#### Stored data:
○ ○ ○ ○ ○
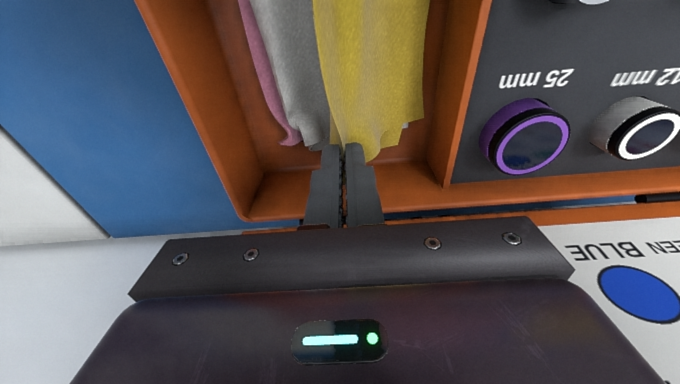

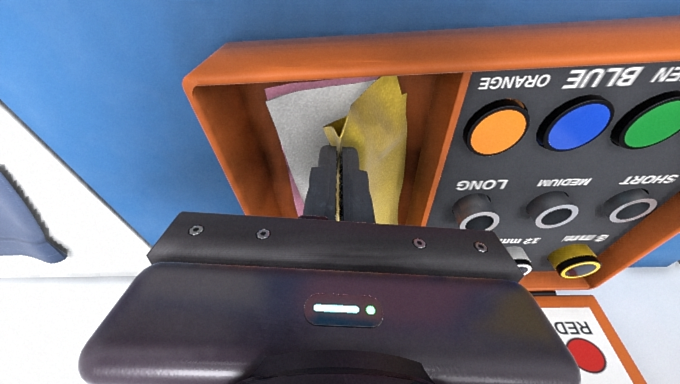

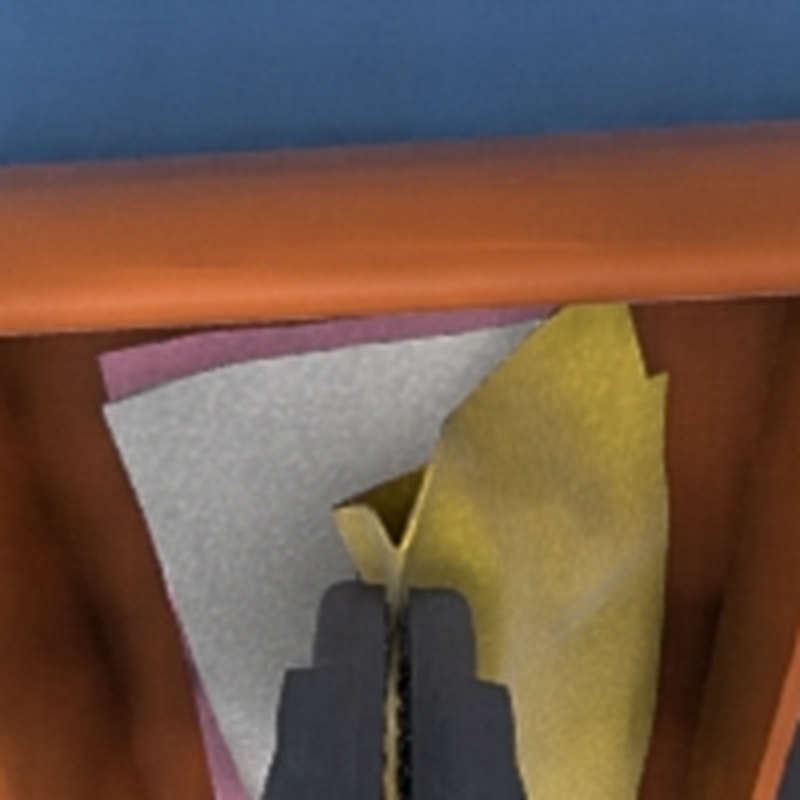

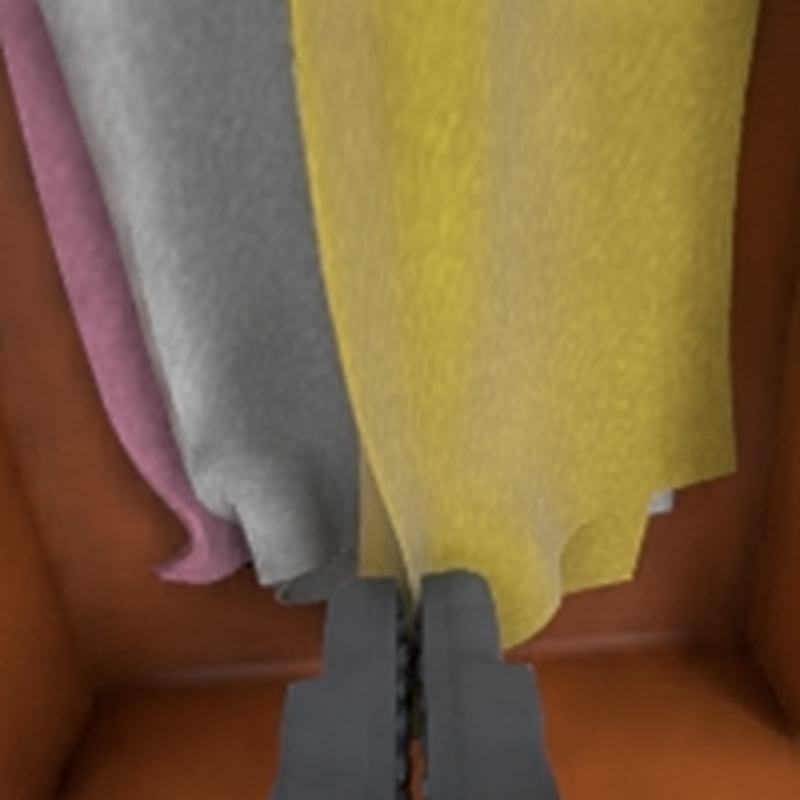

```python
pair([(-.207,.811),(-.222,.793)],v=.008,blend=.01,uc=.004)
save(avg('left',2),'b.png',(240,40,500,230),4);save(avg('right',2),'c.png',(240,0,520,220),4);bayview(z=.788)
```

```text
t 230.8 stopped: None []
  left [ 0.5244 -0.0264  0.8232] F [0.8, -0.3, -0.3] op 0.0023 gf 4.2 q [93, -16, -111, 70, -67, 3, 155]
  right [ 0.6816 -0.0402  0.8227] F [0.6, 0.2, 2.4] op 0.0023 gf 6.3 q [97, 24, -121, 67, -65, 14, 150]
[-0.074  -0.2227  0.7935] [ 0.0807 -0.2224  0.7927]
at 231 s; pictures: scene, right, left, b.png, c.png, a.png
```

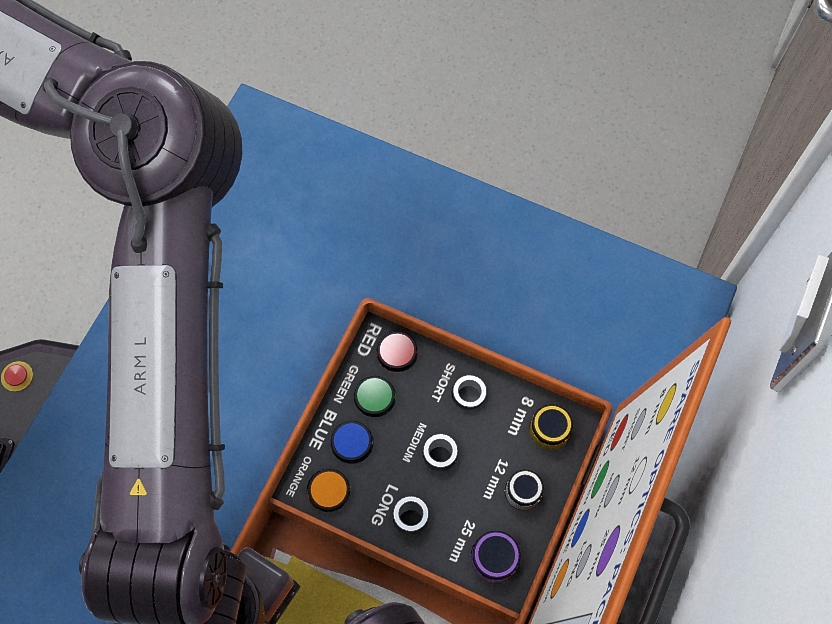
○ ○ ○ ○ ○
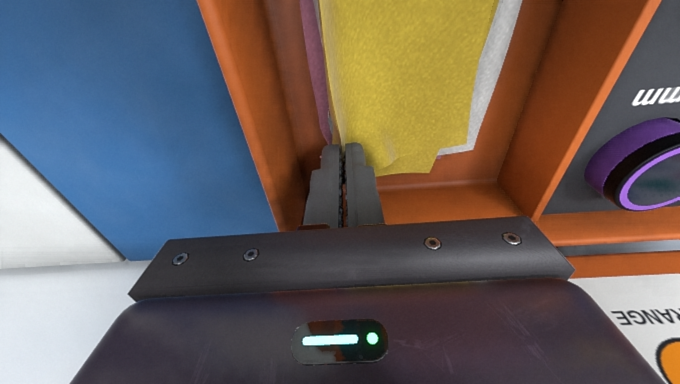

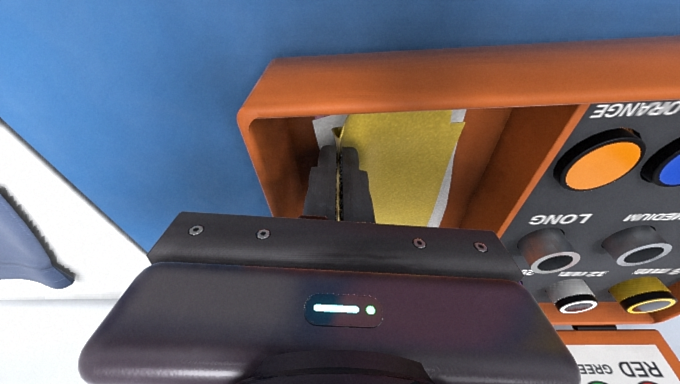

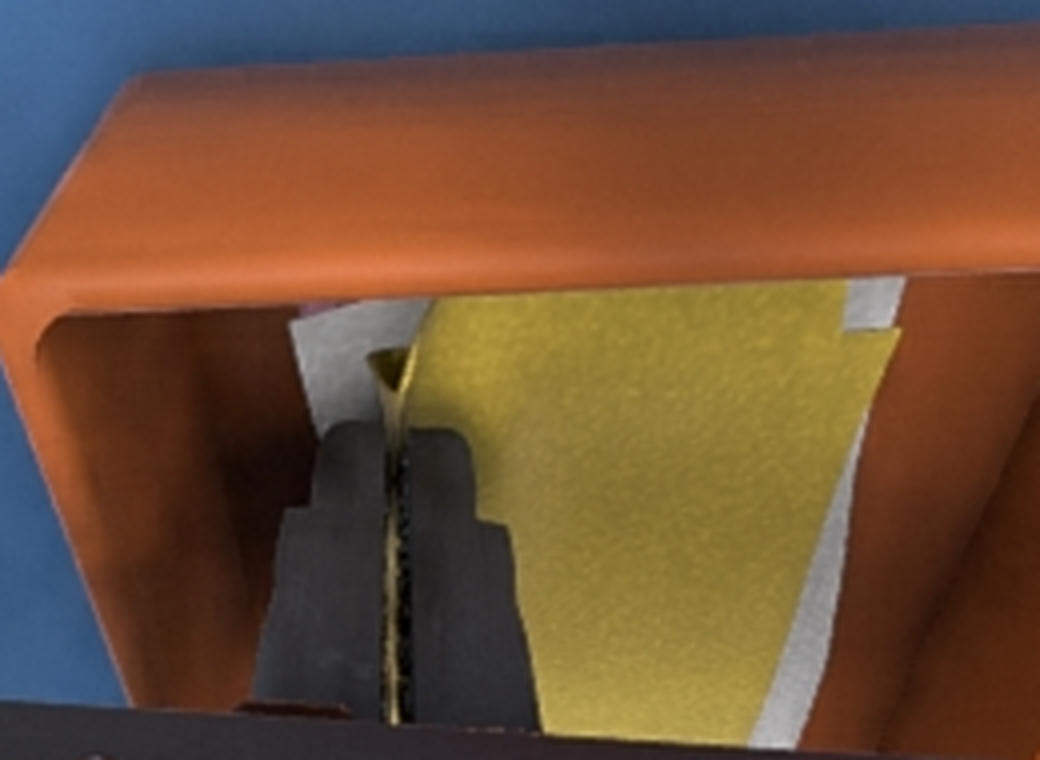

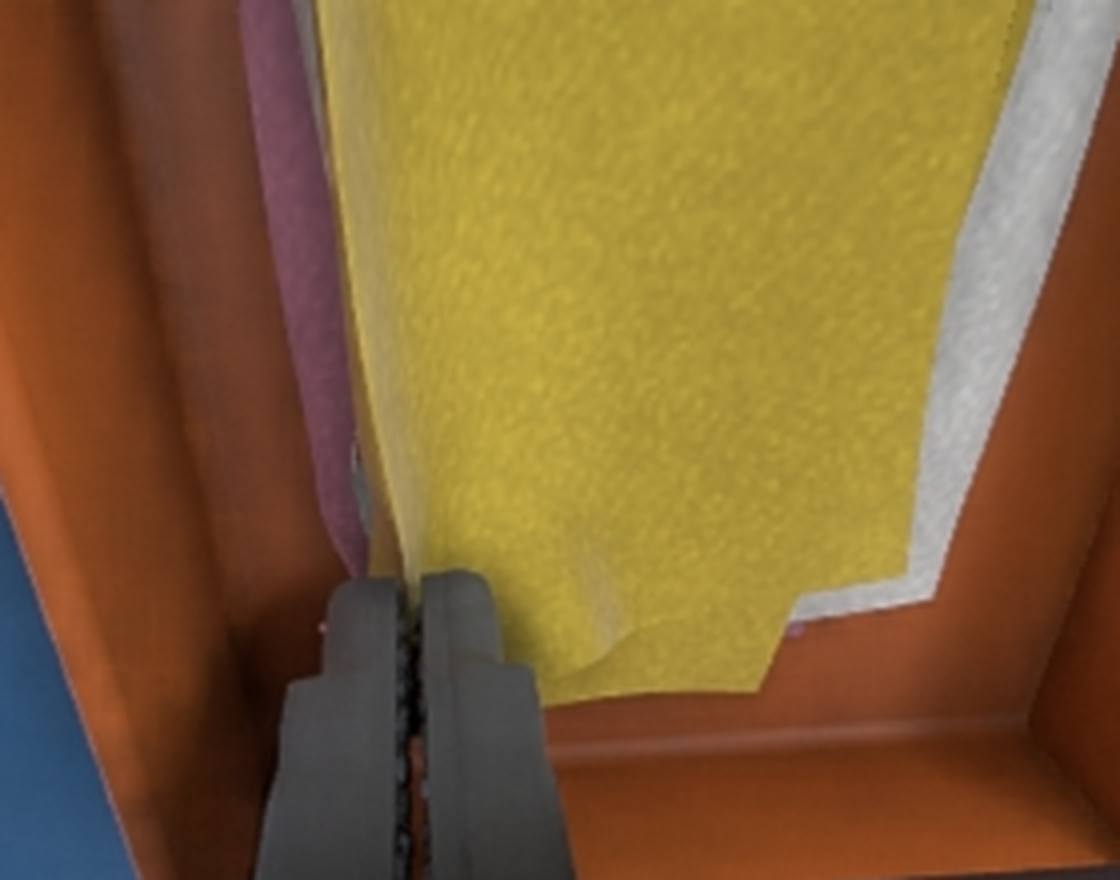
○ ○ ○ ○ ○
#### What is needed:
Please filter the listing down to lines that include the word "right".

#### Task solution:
save(avg('left',2),'b.png',(240,40,500,230),4);save(avg('right',2),'c.png',(240,0,520,220),4);bayview(z=.788)
  right [ 0.6816 -0.0402  0.8227] F [0.6, 0.2, 2.4] op 0.0023 gf 6.3 q [97, 24, -121, 67, -65, 14, 150]
at 231 s; pictures: scene, right, left, b.png, c.png, a.png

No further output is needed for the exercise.